Los negros estaban -claro está que sin saberlo-, en medio de esta especie de vericuetos legales y de ilegales subterfugios. El virrey dedicó el mayor tiempo de su mandato a este problema y para ello juntó todas las cuestiones en un hato e intentó resolver en conjunto el problema del contrabando, del fomento de la agricultura, de la entrada de barcos extranjeros, de la nacionalidad de los comerciantes; en fin de la serie de problemas relacionados con las exportaciones e importaciones.

Hoy
Al que pasa y repasa los documentos del Archivo de Indias que han dejado constancia de estos hechos y acontecimientos le resulta muy difícil seguir las etapas de esta tan complicada maraña de recursos y artilugios de que se valían los comerciantes y sus abogados leguleyos para terciar y sacar beneficio de este comercio –a menudo con la connivencia y vista gorda de las autoridades-, en parte legal y en parte clandestino, pero siempre oprobioso.
El estudioso con pretensiones de historiador evalúa hoy esta historia a la luz de los tiempos, y llega a la conclusión de que el pobre virrey no pudo dar satisfacción a su rey, como que poco después vino la revolución, con lo que se sucedieron por más de 200 años otros economistas iluminados.
En realidad no puede leer estos documentos sin que se le revuelvan las tripas ante tamañas ignominias, que colocaban al hombre “blanco” –así denominado para distinguirlo claramente de este otro al que con eufemismo llamaban y siguen llamado “de color”- en la escala de la barbarie salvaje, por supuesto una barbarie mayor que el salvajismo que esa clase privilegiada atribuía a los seres humanos que eran cazados en África y que eran amontonados en sentinas inmundas para trasladarlos a América y luego vender a sus sobrevivientes como mercancías.

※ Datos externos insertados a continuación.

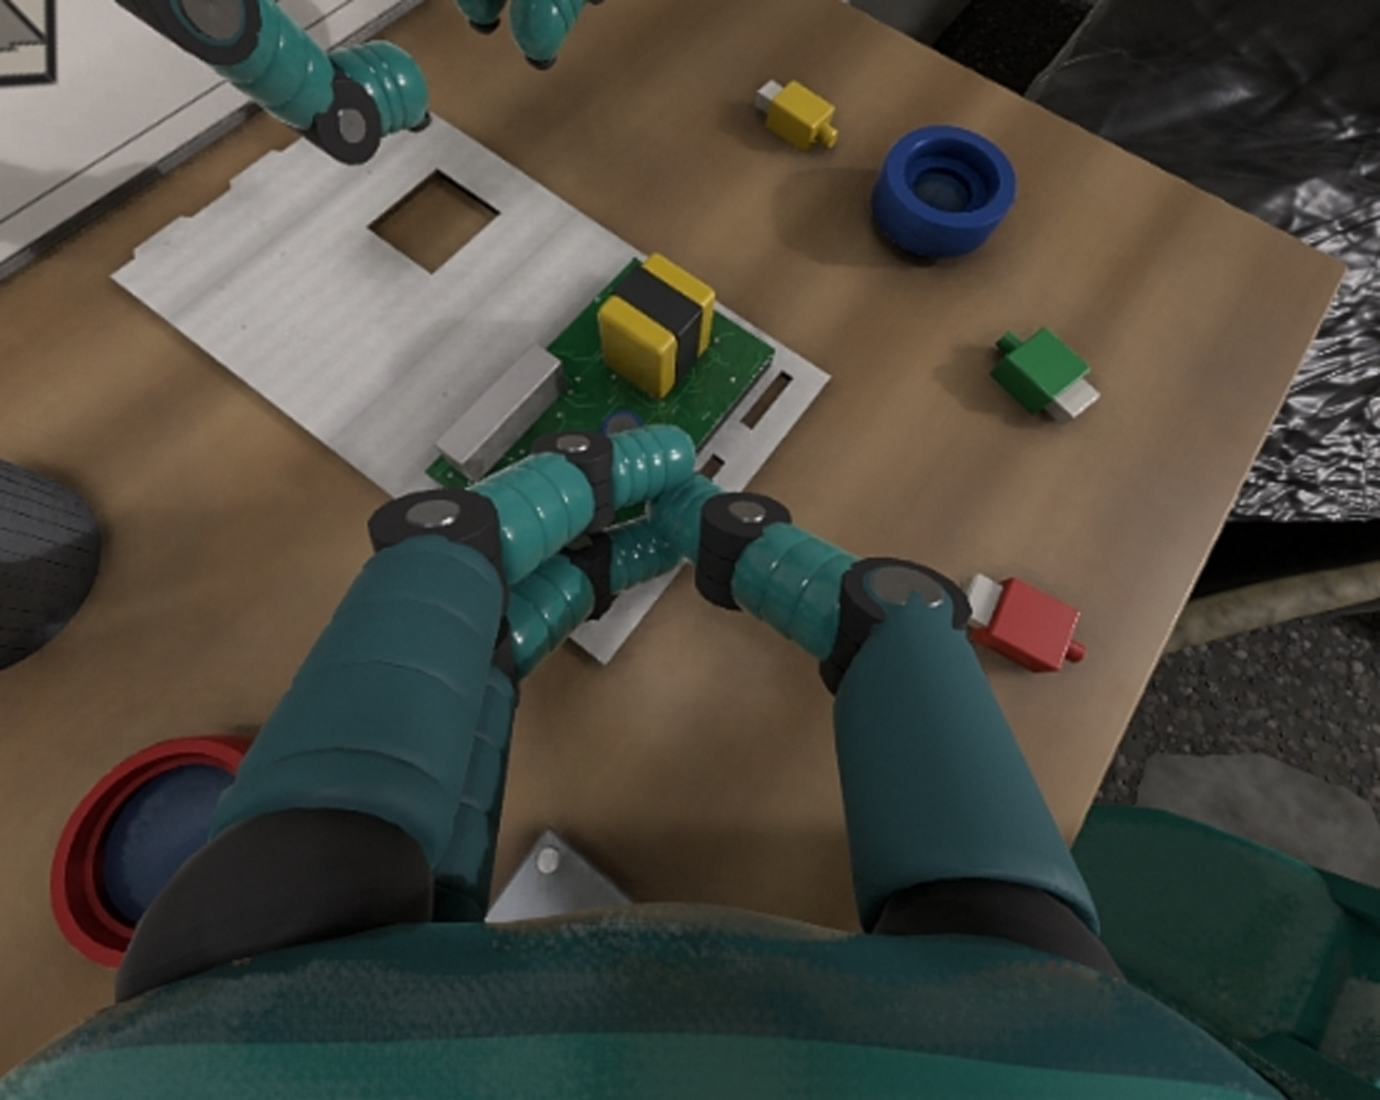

Pero si con paciencia el lector atento puede desentrañar estos entresijos argumentales de derechos y prohibiciones, no consigue -sin embargo- entender cómo sus protagonistas blancos no sentían también revolver sus estómagos al poner en la misma bolsa o en la misma balanza cueros de vaca y seres humanos negros, como artículos de mercancía semejantes, sin que pasara por sus cabezas que los negros esclavizados eran seres humanos y con lo que colocaban en el cajón del olvido los sentimientos caritativos que les dictaban sus creencias cristianas.
Y -lo que no es menor- es que ese lector atento debe toparse con quienes sostienen hoy que aquellas eran prácticas de la época, y como tales hay que entenderlas y aceptarlas.
Con ese criterio estas personas del siglo XXI son proclives a justificar desmanes no menores de este tiempo que vivimos.

(*) Doctor en Historia. Miembro de Número de la Junta Provincial de Historia.